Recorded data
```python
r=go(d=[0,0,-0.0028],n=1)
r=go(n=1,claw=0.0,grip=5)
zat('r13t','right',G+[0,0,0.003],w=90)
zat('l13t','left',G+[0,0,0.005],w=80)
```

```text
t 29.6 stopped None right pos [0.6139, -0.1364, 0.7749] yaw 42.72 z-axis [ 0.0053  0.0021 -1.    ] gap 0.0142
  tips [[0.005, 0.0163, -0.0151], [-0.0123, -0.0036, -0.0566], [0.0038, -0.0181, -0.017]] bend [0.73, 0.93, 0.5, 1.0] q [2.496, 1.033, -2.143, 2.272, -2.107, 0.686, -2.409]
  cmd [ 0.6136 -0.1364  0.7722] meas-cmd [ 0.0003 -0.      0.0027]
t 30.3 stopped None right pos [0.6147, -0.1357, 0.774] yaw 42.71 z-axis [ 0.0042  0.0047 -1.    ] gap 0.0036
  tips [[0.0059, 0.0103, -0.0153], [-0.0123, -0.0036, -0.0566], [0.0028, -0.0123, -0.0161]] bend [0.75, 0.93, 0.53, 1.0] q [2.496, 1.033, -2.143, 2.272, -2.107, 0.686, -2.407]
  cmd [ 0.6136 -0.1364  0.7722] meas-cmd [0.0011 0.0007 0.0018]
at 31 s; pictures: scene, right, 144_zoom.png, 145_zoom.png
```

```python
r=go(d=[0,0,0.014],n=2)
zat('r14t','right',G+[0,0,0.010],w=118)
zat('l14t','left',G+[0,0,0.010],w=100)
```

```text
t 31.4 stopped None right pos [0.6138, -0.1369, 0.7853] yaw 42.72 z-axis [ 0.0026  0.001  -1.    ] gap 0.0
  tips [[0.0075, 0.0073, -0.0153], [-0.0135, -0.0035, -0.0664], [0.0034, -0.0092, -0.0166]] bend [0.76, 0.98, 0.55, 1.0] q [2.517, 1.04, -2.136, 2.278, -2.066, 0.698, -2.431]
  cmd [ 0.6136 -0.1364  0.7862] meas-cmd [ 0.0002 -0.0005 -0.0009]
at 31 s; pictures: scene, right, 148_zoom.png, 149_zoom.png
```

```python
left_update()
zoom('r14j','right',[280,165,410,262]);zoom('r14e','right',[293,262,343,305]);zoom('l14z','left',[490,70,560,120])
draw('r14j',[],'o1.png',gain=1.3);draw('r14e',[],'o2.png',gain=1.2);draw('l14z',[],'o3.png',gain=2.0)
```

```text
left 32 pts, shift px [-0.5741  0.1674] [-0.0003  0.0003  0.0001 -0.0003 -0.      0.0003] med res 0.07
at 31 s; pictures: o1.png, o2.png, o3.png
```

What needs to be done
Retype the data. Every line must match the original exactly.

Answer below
```python
r=go(d=[0,0,-0.0028],n=1)
r=go(n=1,claw=0.0,grip=5)
zat('r13t','right',G+[0,0,0.003],w=90)
zat('l13t','left',G+[0,0,0.005],w=80)
```

```text
t 29.6 stopped None right pos [0.6139, -0.1364, 0.7749] yaw 42.72 z-axis [ 0.0053  0.0021 -1.    ] gap 0.0142
  tips [[0.005, 0.0163, -0.0151], [-0.0123, -0.0036, -0.0566], [0.0038, -0.0181, -0.017]] bend [0.73, 0.93, 0.5, 1.0] q [2.496, 1.033, -2.143, 2.272, -2.107, 0.686, -2.409]
  cmd [ 0.6136 -0.1364  0.7722] meas-cmd [ 0.0003 -0.      0.0027]
t 30.3 stopped None right pos [0.6147, -0.1357, 0.774] yaw 42.71 z-axis [ 0.0042  0.0047 -1.    ] gap 0.0036
  tips [[0.0059, 0.0103, -0.0153], [-0.0123, -0.0036, -0.0566], [0.0028, -0.0123, -0.0161]] bend [0.75, 0.93, 0.53, 1.0] q [2.496, 1.033, -2.143, 2.272, -2.107, 0.686, -2.407]
  cmd [ 0.6136 -0.1364  0.7722] meas-cmd [0.0011 0.0007 0.0018]
at 31 s; pictures: scene, right, 144_zoom.png, 145_zoom.png
```

```python
r=go(d=[0,0,0.014],n=2)
zat('r14t','right',G+[0,0,0.010],w=118)
zat('l14t','left',G+[0,0,0.010],w=100)
```

```text
t 31.4 stopped None right pos [0.6138, -0.1369, 0.7853] yaw 42.72 z-axis [ 0.0026  0.001  -1.    ] gap 0.0
  tips [[0.0075, 0.0073, -0.0153], [-0.0135, -0.0035, -0.0664], [0.0034, -0.0092, -0.0166]] bend [0.76, 0.98, 0.55, 1.0] q [2.517, 1.04, -2.136, 2.278, -2.066, 0.698, -2.431]
  cmd [ 0.6136 -0.1364  0.7862] meas-cmd [ 0.0002 -0.0005 -0.0009]
at 31 s; pictures: scene, right, 148_zoom.png, 149_zoom.png
```

```python
left_update()
zoom('r14j','right',[280,165,410,262]);zoom('r14e','right',[293,262,343,305]);zoom('l14z','left',[490,70,560,120])
draw('r14j',[],'o1.png',gain=1.3);draw('r14e',[],'o2.png',gain=1.2);draw('l14z',[],'o3.png',gain=2.0)
```

```text
left 32 pts, shift px [-0.5741  0.1674] [-0.0003  0.0003  0.0001 -0.0003 -0.      0.0003] med res 0.07
at 31 s; pictures: o1.png, o2.png, o3.png
```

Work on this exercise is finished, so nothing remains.